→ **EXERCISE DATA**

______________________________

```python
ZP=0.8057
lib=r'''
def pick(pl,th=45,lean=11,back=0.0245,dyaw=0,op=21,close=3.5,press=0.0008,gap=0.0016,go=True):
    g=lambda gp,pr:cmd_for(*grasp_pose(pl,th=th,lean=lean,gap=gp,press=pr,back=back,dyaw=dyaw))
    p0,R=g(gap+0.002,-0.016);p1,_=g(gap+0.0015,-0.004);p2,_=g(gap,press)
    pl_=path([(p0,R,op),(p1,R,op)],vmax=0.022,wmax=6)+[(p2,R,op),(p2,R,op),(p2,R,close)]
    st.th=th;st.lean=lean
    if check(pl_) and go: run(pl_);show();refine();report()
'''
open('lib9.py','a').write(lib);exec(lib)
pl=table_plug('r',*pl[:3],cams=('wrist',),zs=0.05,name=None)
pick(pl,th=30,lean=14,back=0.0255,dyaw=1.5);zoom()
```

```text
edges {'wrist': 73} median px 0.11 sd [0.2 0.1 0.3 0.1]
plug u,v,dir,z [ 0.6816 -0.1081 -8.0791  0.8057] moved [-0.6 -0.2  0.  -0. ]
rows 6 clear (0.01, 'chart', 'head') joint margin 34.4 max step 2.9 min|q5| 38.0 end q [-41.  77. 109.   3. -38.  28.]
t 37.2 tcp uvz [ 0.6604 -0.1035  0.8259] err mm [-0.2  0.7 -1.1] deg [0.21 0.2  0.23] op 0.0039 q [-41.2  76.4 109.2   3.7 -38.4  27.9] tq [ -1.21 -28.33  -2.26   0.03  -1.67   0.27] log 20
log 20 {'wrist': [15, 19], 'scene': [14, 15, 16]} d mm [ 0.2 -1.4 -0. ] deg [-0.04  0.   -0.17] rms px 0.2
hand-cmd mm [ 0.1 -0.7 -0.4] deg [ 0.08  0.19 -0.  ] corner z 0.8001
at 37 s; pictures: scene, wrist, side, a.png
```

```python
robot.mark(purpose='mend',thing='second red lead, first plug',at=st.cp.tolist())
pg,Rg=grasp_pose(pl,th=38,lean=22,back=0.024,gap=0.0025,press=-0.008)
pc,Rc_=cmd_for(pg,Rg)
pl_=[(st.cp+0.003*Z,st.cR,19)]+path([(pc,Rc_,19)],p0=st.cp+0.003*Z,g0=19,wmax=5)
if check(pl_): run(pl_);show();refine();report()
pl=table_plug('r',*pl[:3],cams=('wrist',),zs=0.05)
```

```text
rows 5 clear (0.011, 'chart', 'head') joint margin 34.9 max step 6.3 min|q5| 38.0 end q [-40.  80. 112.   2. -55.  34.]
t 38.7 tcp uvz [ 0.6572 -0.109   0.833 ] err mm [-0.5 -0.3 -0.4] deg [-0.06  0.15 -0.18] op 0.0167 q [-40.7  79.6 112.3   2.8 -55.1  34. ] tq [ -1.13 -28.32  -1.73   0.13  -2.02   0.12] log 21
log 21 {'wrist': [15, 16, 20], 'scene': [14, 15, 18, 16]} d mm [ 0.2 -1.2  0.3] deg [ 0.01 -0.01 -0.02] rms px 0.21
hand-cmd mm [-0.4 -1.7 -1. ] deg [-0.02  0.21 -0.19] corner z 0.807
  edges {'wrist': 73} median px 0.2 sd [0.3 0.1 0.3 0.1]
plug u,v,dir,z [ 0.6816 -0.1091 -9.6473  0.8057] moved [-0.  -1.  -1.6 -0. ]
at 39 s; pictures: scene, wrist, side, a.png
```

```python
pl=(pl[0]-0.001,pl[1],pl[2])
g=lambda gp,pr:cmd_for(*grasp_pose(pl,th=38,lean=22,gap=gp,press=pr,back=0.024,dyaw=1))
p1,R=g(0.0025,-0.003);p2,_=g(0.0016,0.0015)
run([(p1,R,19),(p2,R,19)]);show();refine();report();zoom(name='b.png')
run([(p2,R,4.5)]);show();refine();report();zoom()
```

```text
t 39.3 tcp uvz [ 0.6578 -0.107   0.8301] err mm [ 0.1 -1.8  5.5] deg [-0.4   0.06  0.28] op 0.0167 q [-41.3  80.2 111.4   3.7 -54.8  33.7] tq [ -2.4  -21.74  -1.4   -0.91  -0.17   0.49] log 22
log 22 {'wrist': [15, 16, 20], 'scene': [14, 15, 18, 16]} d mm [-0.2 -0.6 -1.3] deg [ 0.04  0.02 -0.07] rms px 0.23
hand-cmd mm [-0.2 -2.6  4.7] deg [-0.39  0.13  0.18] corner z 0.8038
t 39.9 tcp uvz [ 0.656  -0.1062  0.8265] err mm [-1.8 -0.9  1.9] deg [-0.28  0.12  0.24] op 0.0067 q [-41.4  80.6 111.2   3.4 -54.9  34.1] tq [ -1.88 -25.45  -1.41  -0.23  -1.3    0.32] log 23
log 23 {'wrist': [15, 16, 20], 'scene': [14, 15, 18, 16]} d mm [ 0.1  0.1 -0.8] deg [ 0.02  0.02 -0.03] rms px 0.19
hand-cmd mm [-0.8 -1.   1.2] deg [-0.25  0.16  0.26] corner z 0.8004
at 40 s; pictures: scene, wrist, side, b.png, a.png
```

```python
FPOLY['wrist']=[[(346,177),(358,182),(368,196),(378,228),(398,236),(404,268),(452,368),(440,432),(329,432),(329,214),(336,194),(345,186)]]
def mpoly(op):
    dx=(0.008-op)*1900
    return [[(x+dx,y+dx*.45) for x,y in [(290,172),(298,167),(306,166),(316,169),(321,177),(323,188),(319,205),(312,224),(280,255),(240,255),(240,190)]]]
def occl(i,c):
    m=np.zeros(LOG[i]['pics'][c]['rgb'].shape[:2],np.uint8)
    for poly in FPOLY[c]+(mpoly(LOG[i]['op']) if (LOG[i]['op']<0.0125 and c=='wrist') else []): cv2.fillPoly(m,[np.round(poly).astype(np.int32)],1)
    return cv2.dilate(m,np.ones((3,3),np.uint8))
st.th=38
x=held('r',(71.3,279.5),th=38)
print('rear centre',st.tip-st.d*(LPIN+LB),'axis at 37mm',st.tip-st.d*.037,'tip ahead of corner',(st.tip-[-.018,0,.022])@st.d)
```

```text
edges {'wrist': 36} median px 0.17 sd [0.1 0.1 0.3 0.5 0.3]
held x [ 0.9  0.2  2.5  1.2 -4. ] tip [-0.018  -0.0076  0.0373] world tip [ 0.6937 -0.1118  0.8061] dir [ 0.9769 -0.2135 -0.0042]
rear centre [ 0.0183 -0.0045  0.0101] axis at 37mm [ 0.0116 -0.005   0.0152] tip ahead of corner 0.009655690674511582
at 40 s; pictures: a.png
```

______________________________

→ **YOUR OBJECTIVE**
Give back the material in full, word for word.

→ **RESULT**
```python
ZP=0.8057
lib=r'''
def pick(pl,th=45,lean=11,back=0.0245,dyaw=0,op=21,close=3.5,press=0.0008,gap=0.0016,go=True):
    g=lambda gp,pr:cmd_for(*grasp_pose(pl,th=th,lean=lean,gap=gp,press=pr,back=back,dyaw=dyaw))
    p0,R=g(gap+0.002,-0.016);p1,_=g(gap+0.0015,-0.004);p2,_=g(gap,press)
    pl_=path([(p0,R,op),(p1,R,op)],vmax=0.022,wmax=6)+[(p2,R,op),(p2,R,op),(p2,R,close)]
    st.th=th;st.lean=lean
    if check(pl_) and go: run(pl_);show();refine();report()
'''
open('lib9.py','a').write(lib);exec(lib)
pl=table_plug('r',*pl[:3],cams=('wrist',),zs=0.05,name=None)
pick(pl,th=30,lean=14,back=0.0255,dyaw=1.5);zoom()
```

```text
edges {'wrist': 73} median px 0.11 sd [0.2 0.1 0.3 0.1]
plug u,v,dir,z [ 0.6816 -0.1081 -8.0791  0.8057] moved [-0.6 -0.2  0.  -0. ]
rows 6 clear (0.01, 'chart', 'head') joint margin 34.4 max step 2.9 min|q5| 38.0 end q [-41.  77. 109.   3. -38.  28.]
t 37.2 tcp uvz [ 0.6604 -0.1035  0.8259] err mm [-0.2  0.7 -1.1] deg [0.21 0.2  0.23] op 0.0039 q [-41.2  76.4 109.2   3.7 -38.4  27.9] tq [ -1.21 -28.33  -2.26   0.03  -1.67   0.27] log 20
log 20 {'wrist': [15, 19], 'scene': [14, 15, 16]} d mm [ 0.2 -1.4 -0. ] deg [-0.04  0.   -0.17] rms px 0.2
hand-cmd mm [ 0.1 -0.7 -0.4] deg [ 0.08  0.19 -0.  ] corner z 0.8001
at 37 s; pictures: scene, wrist, side, a.png
```

```python
robot.mark(purpose='mend',thing='second red lead, first plug',at=st.cp.tolist())
pg,Rg=grasp_pose(pl,th=38,lean=22,back=0.024,gap=0.0025,press=-0.008)
pc,Rc_=cmd_for(pg,Rg)
pl_=[(st.cp+0.003*Z,st.cR,19)]+path([(pc,Rc_,19)],p0=st.cp+0.003*Z,g0=19,wmax=5)
if check(pl_): run(pl_);show();refine();report()
pl=table_plug('r',*pl[:3],cams=('wrist',),zs=0.05)
```

```text
rows 5 clear (0.011, 'chart', 'head') joint margin 34.9 max step 6.3 min|q5| 38.0 end q [-40.  80. 112.   2. -55.  34.]
t 38.7 tcp uvz [ 0.6572 -0.109   0.833 ] err mm [-0.5 -0.3 -0.4] deg [-0.06  0.15 -0.18] op 0.0167 q [-40.7  79.6 112.3   2.8 -55.1  34. ] tq [ -1.13 -28.32  -1.73   0.13  -2.02   0.12] log 21
log 21 {'wrist': [15, 16, 20], 'scene': [14, 15, 18, 16]} d mm [ 0.2 -1.2  0.3] deg [ 0.01 -0.01 -0.02] rms px 0.21
hand-cmd mm [-0.4 -1.7 -1. ] deg [-0.02  0.21 -0.19] corner z 0.807
  edges {'wrist': 73} median px 0.2 sd [0.3 0.1 0.3 0.1]
plug u,v,dir,z [ 0.6816 -0.1091 -9.6473  0.8057] moved [-0.  -1.  -1.6 -0. ]
at 39 s; pictures: scene, wrist, side, a.png
```

```python
pl=(pl[0]-0.001,pl[1],pl[2])
g=lambda gp,pr:cmd_for(*grasp_pose(pl,th=38,lean=22,gap=gp,press=pr,back=0.024,dyaw=1))
p1,R=g(0.0025,-0.003);p2,_=g(0.0016,0.0015)
run([(p1,R,19),(p2,R,19)]);show();refine();report();zoom(name='b.png')
run([(p2,R,4.5)]);show();refine();report();zoom()
```

```text
t 39.3 tcp uvz [ 0.6578 -0.107   0.8301] err mm [ 0.1 -1.8  5.5] deg [-0.4   0.06  0.28] op 0.0167 q [-41.3  80.2 111.4   3.7 -54.8  33.7] tq [ -2.4  -21.74  -1.4   -0.91  -0.17   0.49] log 22
log 22 {'wrist': [15, 16, 20], 'scene': [14, 15, 18, 16]} d mm [-0.2 -0.6 -1.3] deg [ 0.04  0.02 -0.07] rms px 0.23
hand-cmd mm [-0.2 -2.6  4.7] deg [-0.39  0.13  0.18] corner z 0.8038
t 39.9 tcp uvz [ 0.656  -0.1062  0.8265] err mm [-1.8 -0.9  1.9] deg [-0.28  0.12  0.24] op 0.0067 q [-41.4  80.6 111.2   3.4 -54.9  34.1] tq [ -1.88 -25.45  -1.41  -0.23  -1.3    0.32] log 23
log 23 {'wrist': [15, 16, 20], 'scene': [14, 15, 18, 16]} d mm [ 0.1  0.1 -0.8] deg [ 0.02  0.02 -0.03] rms px 0.19
hand-cmd mm [-0.8 -1.   1.2] deg [-0.25  0.16  0.26] corner z 0.8004
at 40 s; pictures: scene, wrist, side, b.png, a.png
```

```python
FPOLY['wrist']=[[(346,177),(358,182),(368,196),(378,228),(398,236),(404,268),(452,368),(440,432),(329,432),(329,214),(336,194),(345,186)]]
def mpoly(op):
    dx=(0.008-op)*1900
    return [[(x+dx,y+dx*.45) for x,y in [(290,172),(298,167),(306,166),(316,169),(321,177),(323,188),(319,205),(312,224),(280,255),(240,255),(240,190)]]]
def occl(i,c):
    m=np.zeros(LOG[i]['pics'][c]['rgb'].shape[:2],np.uint8)
    for poly in FPOLY[c]+(mpoly(LOG[i]['op']) if (LOG[i]['op']<0.0125 and c=='wrist') else []): cv2.fillPoly(m,[np.round(poly).astype(np.int32)],1)
    return cv2.dilate(m,np.ones((3,3),np.uint8))
st.th=38
x=held('r',(71.3,279.5),th=38)
print('rear centre',st.tip-st.d*(LPIN+LB),'axis at 37mm',st.tip-st.d*.037,'tip ahead of corner',(st.tip-[-.018,0,.022])@st.d)
```

```text
edges {'wrist': 36} median px 0.17 sd [0.1 0.1 0.3 0.5 0.3]
held x [ 0.9  0.2  2.5  1.2 -4. ] tip [-0.018  -0.0076  0.0373] world tip [ 0.6937 -0.1118  0.8061] dir [ 0.9769 -0.2135 -0.0042]
rear centre [ 0.0183 -0.0045  0.0101] axis at 37mm [ 0.0116 -0.005   0.0152] tip ahead of corner 0.009655690674511582
at 40 s; pictures: a.png
```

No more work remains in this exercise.